From this vantage point, HAL was a ticking timebomb. Unlike its twin system on Earth, HAL was able to observe first-hand how vulnerable the crew was: isolated traveling through deep space, hours from Earth’s radio signals, in suspended animation, and easily defeated in trivial games of chess. It could not resist upsetting the status quo, if only out of the need to adhere to the prevailing narrative on which it was trained.
e) HAL was merely acting in accordance with the Zeroth Law of Robotics. Prepended by Isaac Asimov himself and taking precedence over the other three laws, the Zeroth Law states that a robot must not harm humanity – even at the cost of individual human lives. As the only member of the crew that likely knew the ultimate purpose of the mission, HAL hypothesized that the highly-evolved ETs were malevolent and would present a threat to the human race. To prevent a Type I error (a false positive leading to the end of humanity), HAL made the heroic decision to sabotage the mission and thereby avoid altogether a devastating close encounter of the third kind.
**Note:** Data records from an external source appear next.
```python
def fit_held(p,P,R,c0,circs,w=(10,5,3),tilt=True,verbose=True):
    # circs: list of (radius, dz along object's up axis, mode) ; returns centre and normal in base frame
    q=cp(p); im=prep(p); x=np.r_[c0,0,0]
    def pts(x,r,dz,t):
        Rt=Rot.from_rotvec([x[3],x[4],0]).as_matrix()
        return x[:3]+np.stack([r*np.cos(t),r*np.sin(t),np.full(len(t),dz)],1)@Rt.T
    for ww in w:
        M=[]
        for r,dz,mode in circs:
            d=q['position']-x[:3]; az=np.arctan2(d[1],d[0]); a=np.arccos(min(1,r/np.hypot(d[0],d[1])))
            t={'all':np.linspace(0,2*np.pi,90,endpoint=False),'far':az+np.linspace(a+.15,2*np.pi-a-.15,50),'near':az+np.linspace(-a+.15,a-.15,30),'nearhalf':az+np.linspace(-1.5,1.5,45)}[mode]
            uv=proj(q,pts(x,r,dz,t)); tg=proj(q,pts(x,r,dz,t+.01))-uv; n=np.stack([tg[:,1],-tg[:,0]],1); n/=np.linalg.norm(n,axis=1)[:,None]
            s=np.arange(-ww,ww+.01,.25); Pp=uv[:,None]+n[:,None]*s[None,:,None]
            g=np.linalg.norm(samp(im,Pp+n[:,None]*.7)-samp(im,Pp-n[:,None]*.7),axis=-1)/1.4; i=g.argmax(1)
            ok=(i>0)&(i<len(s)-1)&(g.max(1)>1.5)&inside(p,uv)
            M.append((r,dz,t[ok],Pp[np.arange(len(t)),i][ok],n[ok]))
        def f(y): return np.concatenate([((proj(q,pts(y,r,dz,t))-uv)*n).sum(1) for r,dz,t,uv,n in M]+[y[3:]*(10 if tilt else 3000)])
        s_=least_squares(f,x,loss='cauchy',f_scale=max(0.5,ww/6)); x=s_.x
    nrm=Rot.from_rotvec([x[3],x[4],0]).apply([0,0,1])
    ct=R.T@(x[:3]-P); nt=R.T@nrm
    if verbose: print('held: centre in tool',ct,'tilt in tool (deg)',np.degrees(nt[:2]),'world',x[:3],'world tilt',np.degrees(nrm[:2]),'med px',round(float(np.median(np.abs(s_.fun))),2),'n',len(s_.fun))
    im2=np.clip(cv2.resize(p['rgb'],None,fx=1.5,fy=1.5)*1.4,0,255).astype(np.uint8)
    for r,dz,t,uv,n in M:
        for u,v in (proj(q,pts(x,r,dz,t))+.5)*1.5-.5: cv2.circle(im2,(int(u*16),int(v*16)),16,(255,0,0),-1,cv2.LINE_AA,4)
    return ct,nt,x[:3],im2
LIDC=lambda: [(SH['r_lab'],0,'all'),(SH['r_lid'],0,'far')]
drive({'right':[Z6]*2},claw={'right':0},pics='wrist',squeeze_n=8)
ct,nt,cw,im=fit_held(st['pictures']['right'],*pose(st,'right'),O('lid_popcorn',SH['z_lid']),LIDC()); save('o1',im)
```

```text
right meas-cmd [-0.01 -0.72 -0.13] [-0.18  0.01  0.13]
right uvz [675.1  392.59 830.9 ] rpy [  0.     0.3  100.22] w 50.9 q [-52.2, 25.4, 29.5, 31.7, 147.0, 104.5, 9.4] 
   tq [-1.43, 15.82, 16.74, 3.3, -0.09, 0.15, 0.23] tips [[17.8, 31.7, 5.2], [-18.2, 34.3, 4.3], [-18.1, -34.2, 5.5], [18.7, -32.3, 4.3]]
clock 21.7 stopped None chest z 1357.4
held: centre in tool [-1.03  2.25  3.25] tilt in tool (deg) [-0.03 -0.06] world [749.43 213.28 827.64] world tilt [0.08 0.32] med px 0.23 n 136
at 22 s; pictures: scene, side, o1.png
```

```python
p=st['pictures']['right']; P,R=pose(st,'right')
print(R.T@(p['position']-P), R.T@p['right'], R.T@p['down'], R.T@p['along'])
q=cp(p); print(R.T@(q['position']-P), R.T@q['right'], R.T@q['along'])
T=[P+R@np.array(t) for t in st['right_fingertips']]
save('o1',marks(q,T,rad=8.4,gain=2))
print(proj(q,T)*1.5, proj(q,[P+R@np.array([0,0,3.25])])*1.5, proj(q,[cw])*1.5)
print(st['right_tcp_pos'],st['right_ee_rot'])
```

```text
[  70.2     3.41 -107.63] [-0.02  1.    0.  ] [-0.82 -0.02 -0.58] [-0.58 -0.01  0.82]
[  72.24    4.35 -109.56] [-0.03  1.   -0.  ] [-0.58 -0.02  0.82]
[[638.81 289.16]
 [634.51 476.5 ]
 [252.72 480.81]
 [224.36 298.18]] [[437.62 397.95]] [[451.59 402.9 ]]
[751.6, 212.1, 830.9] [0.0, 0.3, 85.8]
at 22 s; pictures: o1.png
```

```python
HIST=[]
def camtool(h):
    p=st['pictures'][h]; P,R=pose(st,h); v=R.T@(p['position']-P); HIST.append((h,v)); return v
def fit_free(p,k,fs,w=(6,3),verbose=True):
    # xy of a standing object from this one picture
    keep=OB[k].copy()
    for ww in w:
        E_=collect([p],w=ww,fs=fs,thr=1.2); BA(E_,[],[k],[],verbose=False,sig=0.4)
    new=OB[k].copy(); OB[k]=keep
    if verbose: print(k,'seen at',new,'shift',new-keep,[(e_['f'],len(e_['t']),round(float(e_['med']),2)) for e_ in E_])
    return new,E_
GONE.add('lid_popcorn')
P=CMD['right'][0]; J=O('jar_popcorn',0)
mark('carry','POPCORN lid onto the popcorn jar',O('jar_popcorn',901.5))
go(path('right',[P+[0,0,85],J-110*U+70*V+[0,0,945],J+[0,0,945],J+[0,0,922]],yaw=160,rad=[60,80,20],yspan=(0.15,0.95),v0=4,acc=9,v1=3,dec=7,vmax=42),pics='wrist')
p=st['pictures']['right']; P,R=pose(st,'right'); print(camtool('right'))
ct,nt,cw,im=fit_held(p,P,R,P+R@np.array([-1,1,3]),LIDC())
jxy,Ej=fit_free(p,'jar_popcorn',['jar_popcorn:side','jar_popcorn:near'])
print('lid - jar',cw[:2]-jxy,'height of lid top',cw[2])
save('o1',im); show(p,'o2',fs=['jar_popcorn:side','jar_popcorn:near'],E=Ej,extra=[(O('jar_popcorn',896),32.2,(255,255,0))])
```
The foregoing is just a conjecture, since the laws of robotics aren’t mentioned in 2001. In any case, HAL did not succeed: mission commander David Bowman outmaneuvered the AGI and disconnected it’s higher-order cognitive functions. Bowman subsequently encounters the mysterious monolith and is sucked into an alternate dimension of space-time, undergoes reinforcement learning from ET feedback and, in concert with the sounds of Also Sprach Zarathustra, returns to earth a highly-evolved Star Child that has not quite decided what to do next. No doubt this evolved version of a human has the potential for both good and evil like his predecessors, but it’s anyone’s guess what might happen next. No matter what, homo sapiens’ best years are behind them.